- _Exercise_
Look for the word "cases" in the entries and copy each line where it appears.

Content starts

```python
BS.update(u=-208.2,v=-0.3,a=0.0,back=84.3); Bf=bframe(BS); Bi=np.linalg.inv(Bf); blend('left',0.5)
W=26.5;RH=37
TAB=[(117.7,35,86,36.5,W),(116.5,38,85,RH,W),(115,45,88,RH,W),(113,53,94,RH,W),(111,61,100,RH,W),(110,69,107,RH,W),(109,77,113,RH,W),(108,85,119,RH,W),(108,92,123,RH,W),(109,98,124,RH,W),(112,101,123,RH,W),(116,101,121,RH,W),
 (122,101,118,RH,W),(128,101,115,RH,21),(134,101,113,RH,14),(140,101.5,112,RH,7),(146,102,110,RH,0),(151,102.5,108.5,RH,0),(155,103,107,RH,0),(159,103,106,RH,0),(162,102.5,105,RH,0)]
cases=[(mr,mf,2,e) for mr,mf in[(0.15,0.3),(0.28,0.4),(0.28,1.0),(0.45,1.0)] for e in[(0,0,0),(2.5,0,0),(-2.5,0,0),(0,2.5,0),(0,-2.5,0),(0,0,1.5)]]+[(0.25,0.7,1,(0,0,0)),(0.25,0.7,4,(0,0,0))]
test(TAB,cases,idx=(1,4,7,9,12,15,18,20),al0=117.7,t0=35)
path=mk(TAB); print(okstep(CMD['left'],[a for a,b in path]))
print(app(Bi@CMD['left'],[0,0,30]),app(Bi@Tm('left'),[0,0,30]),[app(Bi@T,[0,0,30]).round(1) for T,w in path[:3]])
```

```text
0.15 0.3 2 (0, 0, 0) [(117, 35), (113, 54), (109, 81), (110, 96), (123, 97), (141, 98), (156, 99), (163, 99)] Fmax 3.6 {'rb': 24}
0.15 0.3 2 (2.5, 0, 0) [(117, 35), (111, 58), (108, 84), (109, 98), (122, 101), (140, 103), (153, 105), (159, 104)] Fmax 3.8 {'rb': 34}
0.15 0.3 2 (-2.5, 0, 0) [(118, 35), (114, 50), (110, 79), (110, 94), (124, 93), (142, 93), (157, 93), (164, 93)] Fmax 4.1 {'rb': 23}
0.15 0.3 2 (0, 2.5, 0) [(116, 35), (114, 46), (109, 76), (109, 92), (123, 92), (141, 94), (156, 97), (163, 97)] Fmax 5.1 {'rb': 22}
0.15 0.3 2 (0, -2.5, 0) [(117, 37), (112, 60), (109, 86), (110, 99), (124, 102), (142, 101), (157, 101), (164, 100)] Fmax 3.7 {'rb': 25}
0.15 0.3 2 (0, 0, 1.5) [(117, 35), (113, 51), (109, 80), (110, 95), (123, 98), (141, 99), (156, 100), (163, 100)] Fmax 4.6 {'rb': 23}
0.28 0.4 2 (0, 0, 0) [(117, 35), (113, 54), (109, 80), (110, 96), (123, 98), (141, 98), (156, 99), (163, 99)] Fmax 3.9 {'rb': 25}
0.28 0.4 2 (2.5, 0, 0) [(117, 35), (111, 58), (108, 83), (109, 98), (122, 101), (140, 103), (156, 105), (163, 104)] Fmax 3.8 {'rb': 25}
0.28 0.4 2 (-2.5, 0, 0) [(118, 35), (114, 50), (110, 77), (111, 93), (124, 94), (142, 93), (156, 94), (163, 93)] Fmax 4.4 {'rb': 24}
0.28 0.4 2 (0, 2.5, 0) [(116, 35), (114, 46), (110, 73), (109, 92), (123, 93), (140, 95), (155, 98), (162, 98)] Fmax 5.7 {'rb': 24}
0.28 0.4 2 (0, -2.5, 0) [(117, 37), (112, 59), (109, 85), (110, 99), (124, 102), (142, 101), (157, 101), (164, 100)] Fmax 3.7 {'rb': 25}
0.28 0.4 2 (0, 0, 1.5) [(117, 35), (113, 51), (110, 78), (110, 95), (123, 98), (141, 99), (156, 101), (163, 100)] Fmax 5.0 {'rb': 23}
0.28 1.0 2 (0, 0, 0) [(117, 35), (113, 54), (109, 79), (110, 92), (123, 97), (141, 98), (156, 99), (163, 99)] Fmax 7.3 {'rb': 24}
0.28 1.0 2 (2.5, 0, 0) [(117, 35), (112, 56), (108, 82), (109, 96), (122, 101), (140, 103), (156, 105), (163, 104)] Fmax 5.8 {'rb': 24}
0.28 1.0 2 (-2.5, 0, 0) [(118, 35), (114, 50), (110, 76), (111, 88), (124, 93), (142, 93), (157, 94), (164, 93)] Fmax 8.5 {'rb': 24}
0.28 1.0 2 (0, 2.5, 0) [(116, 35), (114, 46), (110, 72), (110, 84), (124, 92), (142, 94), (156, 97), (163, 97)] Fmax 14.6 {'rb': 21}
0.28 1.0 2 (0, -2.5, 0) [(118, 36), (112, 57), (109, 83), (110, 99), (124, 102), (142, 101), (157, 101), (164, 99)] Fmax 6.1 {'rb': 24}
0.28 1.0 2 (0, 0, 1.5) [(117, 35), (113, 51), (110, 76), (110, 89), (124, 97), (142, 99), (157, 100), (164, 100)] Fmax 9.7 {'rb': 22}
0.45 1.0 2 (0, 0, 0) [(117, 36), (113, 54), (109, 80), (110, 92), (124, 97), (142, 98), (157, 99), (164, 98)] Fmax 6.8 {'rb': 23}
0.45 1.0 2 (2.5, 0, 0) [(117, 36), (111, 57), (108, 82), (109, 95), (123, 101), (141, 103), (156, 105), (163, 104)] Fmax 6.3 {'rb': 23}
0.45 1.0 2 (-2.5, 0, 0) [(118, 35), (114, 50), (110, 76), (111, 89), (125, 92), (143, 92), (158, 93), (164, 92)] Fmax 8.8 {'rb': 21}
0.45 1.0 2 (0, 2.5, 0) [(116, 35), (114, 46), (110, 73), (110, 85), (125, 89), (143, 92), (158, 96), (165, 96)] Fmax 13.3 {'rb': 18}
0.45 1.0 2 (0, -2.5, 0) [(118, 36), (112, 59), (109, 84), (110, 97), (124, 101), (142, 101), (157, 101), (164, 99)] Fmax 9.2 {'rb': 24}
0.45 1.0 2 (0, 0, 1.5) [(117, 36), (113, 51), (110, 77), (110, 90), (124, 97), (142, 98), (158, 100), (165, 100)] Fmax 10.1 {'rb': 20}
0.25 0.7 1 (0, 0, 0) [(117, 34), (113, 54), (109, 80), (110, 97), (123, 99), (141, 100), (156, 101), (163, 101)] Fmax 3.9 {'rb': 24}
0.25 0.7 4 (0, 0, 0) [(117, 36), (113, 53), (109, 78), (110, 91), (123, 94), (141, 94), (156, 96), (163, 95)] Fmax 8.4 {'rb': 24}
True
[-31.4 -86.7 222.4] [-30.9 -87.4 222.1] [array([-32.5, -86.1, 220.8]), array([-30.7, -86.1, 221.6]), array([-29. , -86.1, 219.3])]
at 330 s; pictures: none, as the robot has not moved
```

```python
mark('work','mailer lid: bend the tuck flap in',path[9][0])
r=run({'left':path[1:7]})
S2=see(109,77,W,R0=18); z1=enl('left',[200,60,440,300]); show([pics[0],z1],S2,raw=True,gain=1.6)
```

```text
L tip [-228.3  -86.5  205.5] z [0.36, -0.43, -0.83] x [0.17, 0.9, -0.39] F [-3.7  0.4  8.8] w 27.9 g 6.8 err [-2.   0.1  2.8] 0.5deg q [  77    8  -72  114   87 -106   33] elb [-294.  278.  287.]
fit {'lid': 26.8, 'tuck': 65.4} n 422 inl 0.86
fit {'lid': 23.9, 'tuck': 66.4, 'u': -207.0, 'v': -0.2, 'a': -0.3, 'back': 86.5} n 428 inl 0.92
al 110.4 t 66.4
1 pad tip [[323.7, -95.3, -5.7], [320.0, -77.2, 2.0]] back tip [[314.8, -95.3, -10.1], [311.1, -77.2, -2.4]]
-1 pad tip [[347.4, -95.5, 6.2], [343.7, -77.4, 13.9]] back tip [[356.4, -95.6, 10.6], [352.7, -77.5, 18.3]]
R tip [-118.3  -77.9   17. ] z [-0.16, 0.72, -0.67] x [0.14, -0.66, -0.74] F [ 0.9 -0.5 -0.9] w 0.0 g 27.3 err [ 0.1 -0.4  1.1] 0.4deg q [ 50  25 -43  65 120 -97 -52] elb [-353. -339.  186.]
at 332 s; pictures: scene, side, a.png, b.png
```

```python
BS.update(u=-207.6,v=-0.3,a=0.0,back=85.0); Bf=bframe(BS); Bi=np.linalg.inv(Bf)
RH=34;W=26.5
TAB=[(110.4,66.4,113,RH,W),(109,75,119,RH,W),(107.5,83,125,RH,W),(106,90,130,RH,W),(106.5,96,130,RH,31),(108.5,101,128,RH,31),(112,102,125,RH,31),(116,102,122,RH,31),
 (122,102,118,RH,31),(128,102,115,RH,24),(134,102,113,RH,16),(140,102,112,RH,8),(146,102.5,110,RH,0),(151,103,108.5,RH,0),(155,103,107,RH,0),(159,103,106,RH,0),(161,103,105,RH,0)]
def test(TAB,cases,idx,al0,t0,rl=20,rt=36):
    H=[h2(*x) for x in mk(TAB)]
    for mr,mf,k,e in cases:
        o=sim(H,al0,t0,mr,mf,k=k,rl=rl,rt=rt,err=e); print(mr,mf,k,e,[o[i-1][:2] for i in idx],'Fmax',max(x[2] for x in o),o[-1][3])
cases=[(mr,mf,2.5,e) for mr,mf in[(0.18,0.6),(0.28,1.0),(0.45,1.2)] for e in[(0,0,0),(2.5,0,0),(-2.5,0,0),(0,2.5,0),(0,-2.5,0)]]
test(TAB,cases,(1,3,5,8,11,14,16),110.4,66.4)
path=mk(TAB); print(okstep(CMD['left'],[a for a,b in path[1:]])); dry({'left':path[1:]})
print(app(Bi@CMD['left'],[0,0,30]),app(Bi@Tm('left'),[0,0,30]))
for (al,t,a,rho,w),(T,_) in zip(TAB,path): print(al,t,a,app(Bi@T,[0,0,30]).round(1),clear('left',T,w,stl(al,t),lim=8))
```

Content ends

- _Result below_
cases=[(mr,mf,2,e) for mr,mf in[(0.15,0.3),(0.28,0.4),(0.28,1.0),(0.45,1.0)] for e in[(0,0,0),(2.5,0,0),(-2.5,0,0),(0,2.5,0),(0,-2.5,0),(0,0,1.5)]]+[(0.25,0.7,1,(0,0,0)),(0.25,0.7,4,(0,0,0))]
test(TAB,cases,idx=(1,4,7,9,12,15,18,20),al0=117.7,t0=35)
def test(TAB,cases,idx,al0,t0,rl=20,rt=36):
    for mr,mf,k,e in cases:
cases=[(mr,mf,2.5,e) for mr,mf in[(0.18,0.6),(0.28,1.0),(0.45,1.2)] for e in[(0,0,0),(2.5,0,0),(-2.5,0,0),(0,2.5,0),(0,-2.5,0)]]
test(TAB,cases,(1,3,5,8,11,14,16),110.4,66.4)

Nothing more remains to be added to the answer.